Ho ricevuto sulla posta elettronica della mia azienda la richiesta di cancellazione dei dati personali di un utente che dice di avere navigato sul sito della mia impresa riscontrando essere attivo il servizio di analisi di Google Analytics. Mi chiede la rimozione delle informazioni che possono identificarlo, perché un provvedimento del Garante italiano della privacy ne vieterebbe l’utilizzo. Devo prendere sul serio questa richiesta?

Diverse imprese ci hanno segnalato di avere ricevuto la comunicazione di cui l’associato scrive ed alla quale evidenziamo la necessità di dare adeguato riscontro, nei tempi che l’art.12 del Regolamento UE 16/679 prevede (30 gg dalla richiesta).

Il contesto di riferimento è il provvedimento con il quale il Garante Privacy italiano, il 09/06/2022, ha decretato lo stop all’uso di Google Analytics, una delle applicazioni messe a disposizione da Google ai gestori di siti internet per l’analisi dei comportamenti degli utenti sul web, al fine di ottimizzare i servizi resi e monitorare le campagne pubblicitarie, largamente utilizzata da parte delle aziende, anche se non sempre consapevolmente.

La decisione dell’Autorità italiana segue quelle già adottate in precedenza da altre Autorità europee, a seguito di numerosi reclami presentati ed è motivata dalla considerazione che tale applicazione attuerebbe un trasferimento di dati al di fuori dell’UE, in mancanza dell’adozione delle garanzie richieste dal GDPR.

Infatti, Google LLC, la società a cui vengono effettivamente trasferite le informazioni tramite Google Analytics ha sede negli Stati Uniti, anche se, a livello contrattuale, negli ultimi anni, il ruolo di Responsabile del trattamento è stato attribuito ad una società dello stesso Gruppo con sede in Europa.

Alla base del provvedimento ci sono le sentenze con le quali la Corte di Giustizia Europea ha invalidato il vecchio accordo USA-UE (cd. “Privacy Shield”) che legittimava il trasferimento dei dati da parte dell’UE negli Stati Uniti, ritenendo che le garanzie offerte in questo Paese, sulla protezione dei dati personali, non fossero adeguate a quelle offerte dal GDPR.

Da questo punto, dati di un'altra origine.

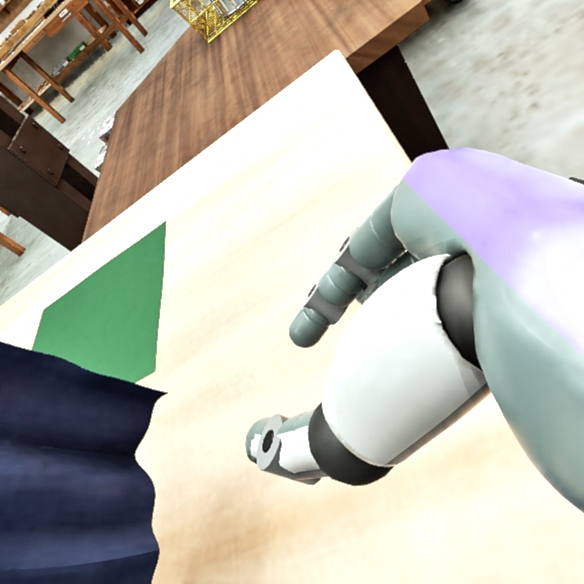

Il provvedimento ammonitorio che il Garante Italiano ha adottato in giugno riguardava un’azienda del settore dell’editoria che utilizzava il servizio di Google Analytics, nella sua versione gratuita, al solo fine di ottenere informazioni aggregate sull’attività degli utenti del sito web.  Un caso, quindi, all’apparenza poco “preoccupante”, dal punto di vista della rischiosità del trattamento dei dati, sia per la finalità perseguita, sia per la natura dei dati trattati (indirizzo IP del dispositivo utente, informazioni sul browser, lingua selezionata, data/ora visita al sito).

Al contrario, il Garante italiano, ammonendo la società destinataria del provvedimento a comunicare entro 90 gg le misure adottate per garantire la conformità del trasferimento al GDPR, coglie l’occasione per richiamare tutti i Gestori dei siti web che utilizzano il servizio, a prestare particolare attenzione nell’impiego di questo strumento e di altri servizi analoghi, considerato che l’esportazione di dati verso gli Stati Uniti, se il Titolare non adotti misure supplementari a protezione dei dati personali, attualmente è da considerarsi illecito.

La nuova versione in corso di implementazione (Google Analytics 4) potrà forse essere una soluzione, come potrebbe esserlo un nuovo accordo fra Europa ed Usa sul trasferimento dei dati, ma, nelle more in cui ciò avvenga, è necessario che le aziende titolari di siti affrontino il problema da subito, facendo insieme ai propri consulenti una valutazione obiettiva sul reale interesse all’uso dello strumento, le alternative commerciali presenti in Europa, la completezza e trasparenza delle informazioni fornite agli utenti.